A further source of the unusual high deviation from prediction to the measured data in some solutes could be grounded in the possibility that metastable extraction equilibria could have been measured. As stated in reference 1, due to the high-throughput nature of the experiments not all solvent combinations could be pre-saturated .

Conclusion

We submitted three COSMO-RS based contributios for the SAMPL8 pKa challenge. Since the task was to predict the standard state free energies for the whole protonation equilibrium, our ranked submission was based on a new combined LFER model that covers the acid and the base pKa and can be used for the prediction of the required values (unified model). The macroscopic pKa values were calculated from the standard state free energies and compared with the experimental data. The assignment of the experimental and calculated values was made using the popular transition method. This COSMO-RS approach yields an RMSD deviation of 3.44 log units and is in the second place of the ranked submissions. A different assignment of experimental and calculated values, which depends on the experimental pH dependent solubilities reduces the RMSD to 1.65. We consider this method to be more consistent, as it is not based on the results of the submitted predictions. Besides the unified model we submitted the results of the COSMOtherm pKa and base pKa models. Together with the experiment-based assignment, these models yield and RMSD of 1.42 log units. This deviation is mainly due to the base pKa of SM8-1. The experimental value of this cation-neutral transition could not be confirmed by the re-measurement of Gretz, Czodrowski, Tielker and Kast and the omission of this outlier leads to an RMSD of 0.89. The results show that the separate LFER fits for pKa and base pKa of COSMOtherm are clearly advantageous and recommended for the calculations of the macroscopic pKa. However, if the entire (de)protonation equilibrium needs to be described consistently, a unified model is needed.

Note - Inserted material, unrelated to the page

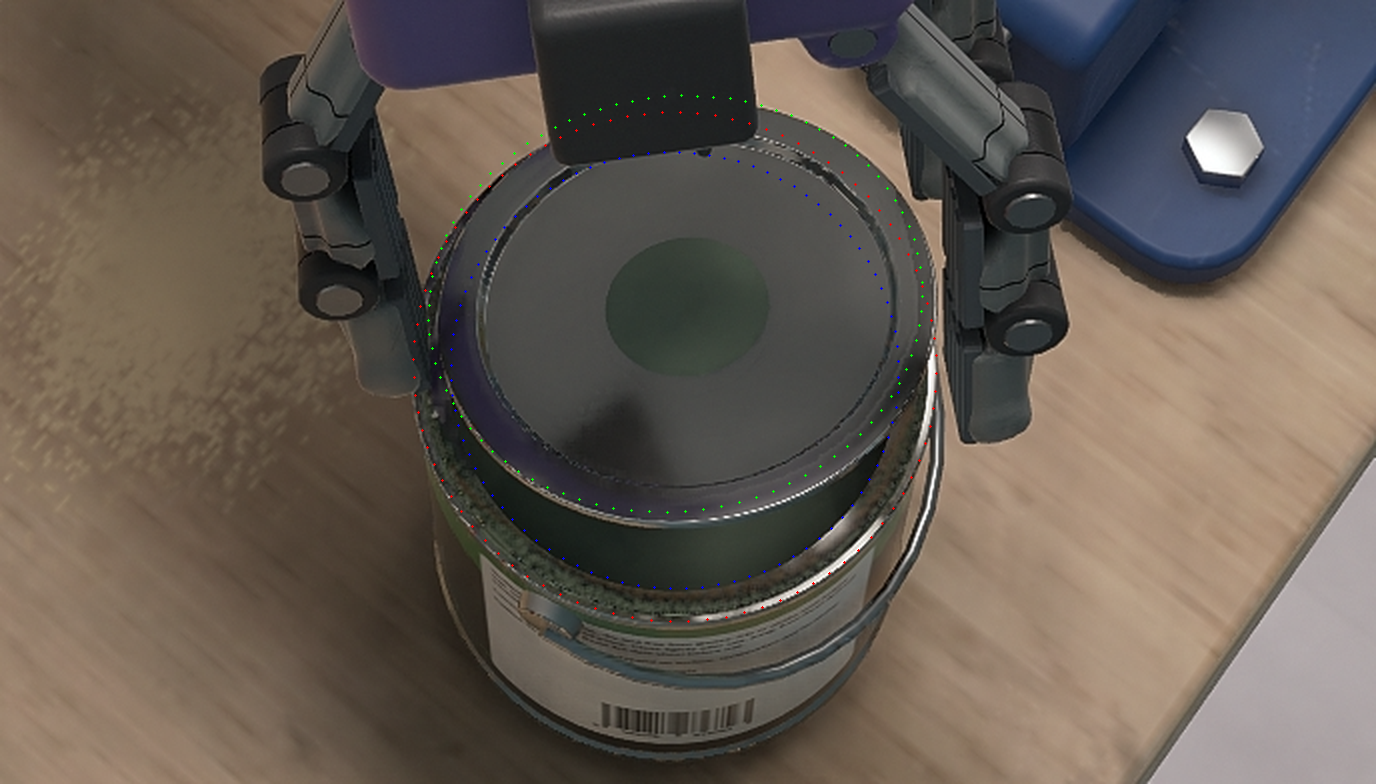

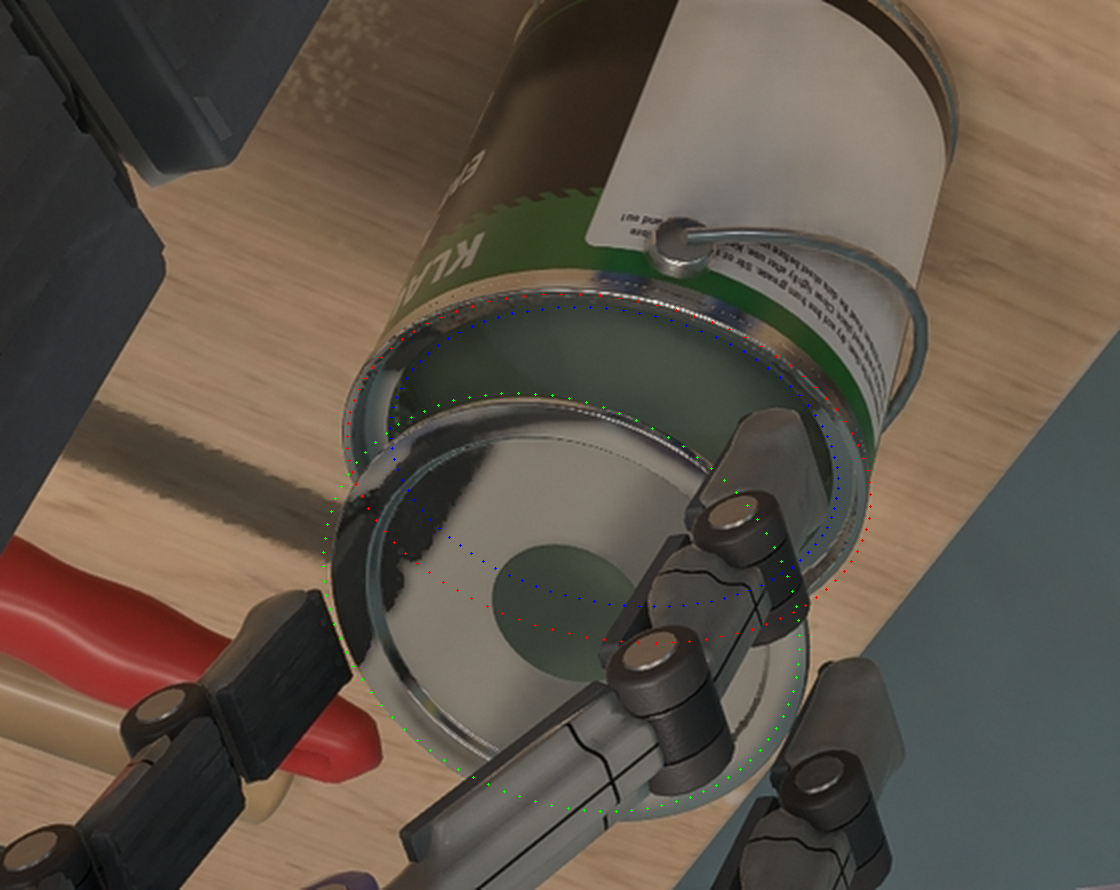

With an RMSD of 1.36 log units the COSMO-RS logD calculations were the most accurate predictions of the SAMPLE 8 challenge. Nevertheless, some predictions show unexpectedly large deviations from the experiment. The discussion of these deviations is difficult, as they depend on several factors. An important factor is the composition of the phases of the bi-phasic systems. In particular, the fraction of polar substance in the un-polar phase, e.g. the DMF fraction of the cyclohexane phase, has a major influence on the distribution coefficients. To avoid the additional error of predicting the phase composition, it is recommended to use the experimental phase composition whenever possible.

Another important point is the dissociation correction for the aqueous phases, which in some cases becomes dominant at the pH values used in SAMPL8. For a more accurate analysis of the deviations of the logD predictions, the experimental error of the pKa values used would have to be known. The same applies to the achievement of phase equilibrium during the high throughput measurements, which may be another source of error.